Durée et Simultanéité, que es, según Bergson repite a menudo, un libro de filosofía, se instalará más resueltamente todavía en el mundo percibido. Hoy como hace treinta años algunos físicos reprochan a Bergson que introduzca al observador en la física relativista, para la cual el tiempo no es relativo, dicen, más que a los instrumentos de medida o al sistema referencial. Pero lo que Bergson quiere mostrar, es precisamente que no hay simultaneidad entre las cosas en sí, que, por muy cercanas que se encuentren, cada una es en sí. Únicamente las cosas percibidas pueden participar en la misma línea de presente, y a la inversa, en cuanto hay percepción, hay en seguida y sin ninguna medida, simultaneidad de simple vista, no sólo entre dos acontecimientos del mismo campo, sino también entre todos los campos perceptivos, to­dos los observadores, todas las duraciones. Si se tomara a todos los observadores a la vez, y no como son vistos por uno de ellos, sino como son para sí mismos y en el absoluto de sus vidas, estas duraciones solitarias, al no poder ya ser aplicadas una sobre la otra, medidas una por otra, dejarían de presentar desplazamientos y por tanto de fragmentar el universo del tiempo. Así pues esta restitución de todas las duraciones juntas, que no es posible en su fuente interna, puesto que cada uno de nosotros no coincide más que con la suya, se hace, decía Bergson, cuando los sujetos encarnados se perciben entre sí, cuando sus campos perceptivos se recortan y se envuelven, cuando se ven el uno al otro percibiendo el mismo mundo. La percepción pone en su orden propio una duración universal, y las fórmulas que permiten pasar de un sistema de referencia a otro son, como toda la física, obje­tivaciones secundarias que no pueden decidir sobre lo que tiene sentido en nuestra experiencia de sujetos encarnados, ni del ser integral. Era esbozar una filosofía que hiciera reposar lo universal sobre el misterio de la percepción y se propusiera, como Bergson dijo, no volar sobre ella sino hun­dirse en ella.
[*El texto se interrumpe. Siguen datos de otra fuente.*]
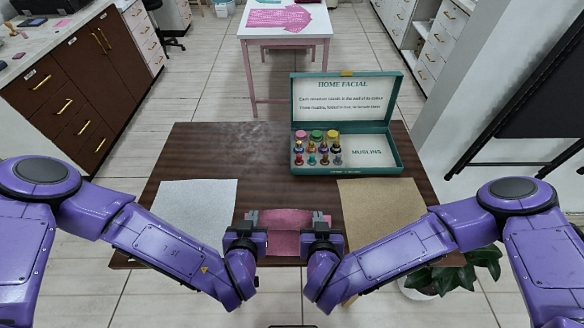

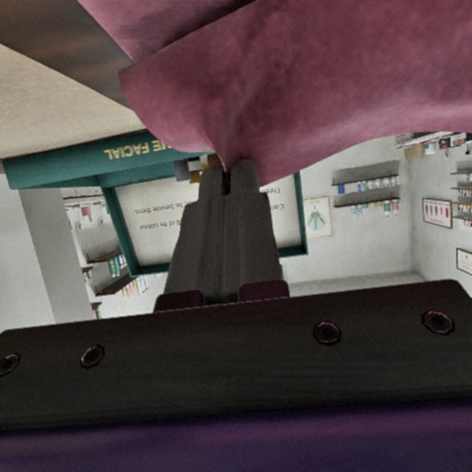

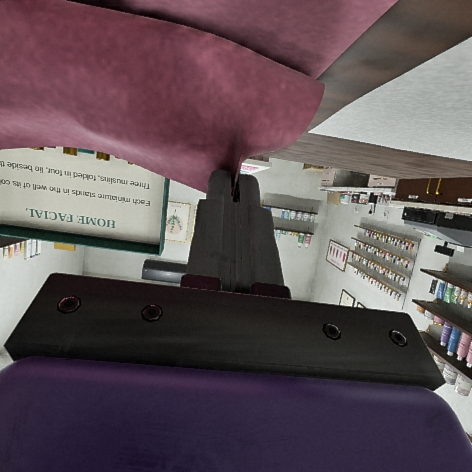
La percepción es en Bergson el conjunto de "aquellas potencias complementarias del entendimiento", las únicas que son a la medida del ser, y que al abrirnos hacia él, "se perciben a sí mismas trabajando en las operaciones de la naturaleza". Si sólo sabemos percibir la vida, habrá que aceptar que el ser de la vida es del mismo tipo que esos seres simples e indivisos de los que las cosas ante nuestros ojos, más viejas que todo lo fabricado, nos ofrecen el modelo, y la operación de la vida se nos aparecerá como una especie de percepción. Cuando se constata que con largos preparativos monta un aparato visual sobre una línea de evolución, y a veces el mismo aparato sobre líneas de evolución divergentes, se cree ver un gesto único, como el de mi mano para conmigo, detrás de los detalles convergentes, y la "marcha hacia la visión" en las especies se hace depender del acto total de visión tal como lo había descrito Matière et Mémoire. Bergson se refiere a ello expresamente. El es quien baja más o menos a los organismos. Esto no quiere decir que el mundo de la vida sea una representación humana, ni tampoco que la per­cepción humana sea producto cósmico: esto quiere decir que la percepción originaria que encontramos en nosotros mis­mos y la que se transparenta en la evolución como su prin­cipio interior, se entrelazan, se comen terreno o se envuelven una con otra. Ya encontremos en nosotros mismos la apertu­ra al mundo, ya captemos la vida desde el interior, siempre hay la misma tensión entre una duración y otra duración que la rodea por fuera.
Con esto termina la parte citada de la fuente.